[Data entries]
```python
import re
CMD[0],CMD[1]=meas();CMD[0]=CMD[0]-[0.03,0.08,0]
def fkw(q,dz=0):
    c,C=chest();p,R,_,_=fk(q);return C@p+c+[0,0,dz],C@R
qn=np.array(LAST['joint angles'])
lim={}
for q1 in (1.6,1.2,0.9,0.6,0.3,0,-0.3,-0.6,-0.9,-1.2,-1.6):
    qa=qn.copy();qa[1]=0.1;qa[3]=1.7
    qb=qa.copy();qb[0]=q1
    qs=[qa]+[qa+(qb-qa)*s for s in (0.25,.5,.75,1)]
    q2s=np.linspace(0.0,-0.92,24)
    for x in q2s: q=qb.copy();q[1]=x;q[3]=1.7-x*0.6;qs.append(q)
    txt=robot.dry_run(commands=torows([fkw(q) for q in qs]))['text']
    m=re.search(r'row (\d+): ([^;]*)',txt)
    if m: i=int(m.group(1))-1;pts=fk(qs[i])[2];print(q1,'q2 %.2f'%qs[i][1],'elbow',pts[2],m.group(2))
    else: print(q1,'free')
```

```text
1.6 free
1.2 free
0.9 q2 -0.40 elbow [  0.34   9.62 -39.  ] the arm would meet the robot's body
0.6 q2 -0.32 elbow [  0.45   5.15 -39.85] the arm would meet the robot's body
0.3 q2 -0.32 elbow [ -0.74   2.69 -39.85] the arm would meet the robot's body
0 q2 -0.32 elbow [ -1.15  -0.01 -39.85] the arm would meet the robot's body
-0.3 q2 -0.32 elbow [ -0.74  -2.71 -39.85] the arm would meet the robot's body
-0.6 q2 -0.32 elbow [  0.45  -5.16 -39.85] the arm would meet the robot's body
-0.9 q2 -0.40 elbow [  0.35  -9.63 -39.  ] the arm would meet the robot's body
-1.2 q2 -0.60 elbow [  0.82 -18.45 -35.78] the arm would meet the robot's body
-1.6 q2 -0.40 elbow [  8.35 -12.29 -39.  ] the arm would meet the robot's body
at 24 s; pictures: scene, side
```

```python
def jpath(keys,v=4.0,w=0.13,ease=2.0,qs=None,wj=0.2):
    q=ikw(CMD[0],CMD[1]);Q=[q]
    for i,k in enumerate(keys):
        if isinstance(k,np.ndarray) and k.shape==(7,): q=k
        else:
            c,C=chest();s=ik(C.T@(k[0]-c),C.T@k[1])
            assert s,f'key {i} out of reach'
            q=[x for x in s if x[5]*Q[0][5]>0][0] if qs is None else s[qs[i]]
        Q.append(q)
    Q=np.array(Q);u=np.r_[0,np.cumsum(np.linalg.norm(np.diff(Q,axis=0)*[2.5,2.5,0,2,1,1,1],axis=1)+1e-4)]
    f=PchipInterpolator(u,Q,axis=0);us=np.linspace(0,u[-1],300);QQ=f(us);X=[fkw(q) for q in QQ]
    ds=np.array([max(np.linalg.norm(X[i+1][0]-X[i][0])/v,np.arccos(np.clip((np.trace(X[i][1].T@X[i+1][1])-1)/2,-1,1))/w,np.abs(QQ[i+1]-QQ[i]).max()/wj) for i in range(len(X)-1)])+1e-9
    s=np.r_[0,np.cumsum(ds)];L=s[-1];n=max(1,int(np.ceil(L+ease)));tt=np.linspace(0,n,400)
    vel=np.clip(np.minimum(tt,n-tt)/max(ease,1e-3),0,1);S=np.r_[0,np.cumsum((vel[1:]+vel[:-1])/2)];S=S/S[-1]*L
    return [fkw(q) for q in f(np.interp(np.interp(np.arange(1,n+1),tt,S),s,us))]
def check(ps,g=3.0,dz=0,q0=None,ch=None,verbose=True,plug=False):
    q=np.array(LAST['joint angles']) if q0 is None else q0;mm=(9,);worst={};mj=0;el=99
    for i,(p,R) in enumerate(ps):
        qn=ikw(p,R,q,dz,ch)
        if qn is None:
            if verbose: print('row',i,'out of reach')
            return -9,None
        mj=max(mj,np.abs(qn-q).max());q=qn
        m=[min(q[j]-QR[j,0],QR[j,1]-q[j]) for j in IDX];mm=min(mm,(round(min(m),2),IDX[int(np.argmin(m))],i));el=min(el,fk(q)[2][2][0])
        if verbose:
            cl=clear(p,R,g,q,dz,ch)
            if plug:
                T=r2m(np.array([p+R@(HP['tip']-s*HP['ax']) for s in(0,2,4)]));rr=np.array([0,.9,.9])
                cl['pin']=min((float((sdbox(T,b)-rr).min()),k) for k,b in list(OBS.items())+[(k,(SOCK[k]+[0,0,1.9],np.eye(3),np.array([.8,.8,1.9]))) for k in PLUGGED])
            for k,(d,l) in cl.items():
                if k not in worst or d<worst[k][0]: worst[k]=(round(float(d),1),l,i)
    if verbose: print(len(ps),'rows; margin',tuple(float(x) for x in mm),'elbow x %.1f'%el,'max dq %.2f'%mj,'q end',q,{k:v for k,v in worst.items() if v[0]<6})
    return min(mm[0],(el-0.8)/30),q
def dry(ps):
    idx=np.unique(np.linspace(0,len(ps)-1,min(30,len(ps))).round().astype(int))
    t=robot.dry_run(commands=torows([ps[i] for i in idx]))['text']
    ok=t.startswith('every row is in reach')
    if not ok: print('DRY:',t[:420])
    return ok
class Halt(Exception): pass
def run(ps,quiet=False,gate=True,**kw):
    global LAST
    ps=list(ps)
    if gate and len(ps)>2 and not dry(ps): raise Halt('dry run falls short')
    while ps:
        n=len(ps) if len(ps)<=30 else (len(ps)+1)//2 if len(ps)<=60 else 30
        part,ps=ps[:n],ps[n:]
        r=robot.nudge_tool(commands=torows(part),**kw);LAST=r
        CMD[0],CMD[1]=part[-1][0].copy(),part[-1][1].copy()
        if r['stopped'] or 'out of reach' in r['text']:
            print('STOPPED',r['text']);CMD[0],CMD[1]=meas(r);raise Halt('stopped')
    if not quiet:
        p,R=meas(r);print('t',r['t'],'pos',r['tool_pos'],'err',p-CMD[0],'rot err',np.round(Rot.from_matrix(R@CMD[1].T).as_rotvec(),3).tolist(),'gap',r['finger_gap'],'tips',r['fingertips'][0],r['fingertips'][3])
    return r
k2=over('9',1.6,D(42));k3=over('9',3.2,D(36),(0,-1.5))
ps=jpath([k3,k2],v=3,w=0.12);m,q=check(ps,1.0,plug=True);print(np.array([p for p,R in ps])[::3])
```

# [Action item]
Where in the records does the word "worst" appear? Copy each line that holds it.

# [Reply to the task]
    q=np.array(LAST['joint angles']) if q0 is None else q0;mm=(9,);worst={};mj=0;el=99
                if k not in worst or d<worst[k][0]: worst[k]=(round(float(d),1),l,i)
    if verbose: print(len(ps),'rows; margin',tuple(float(x) for x in mm),'elbow x %.1f'%el,'max dq %.2f'%mj,'q end',q,{k:v for k,v in worst.items() if v[0]<6})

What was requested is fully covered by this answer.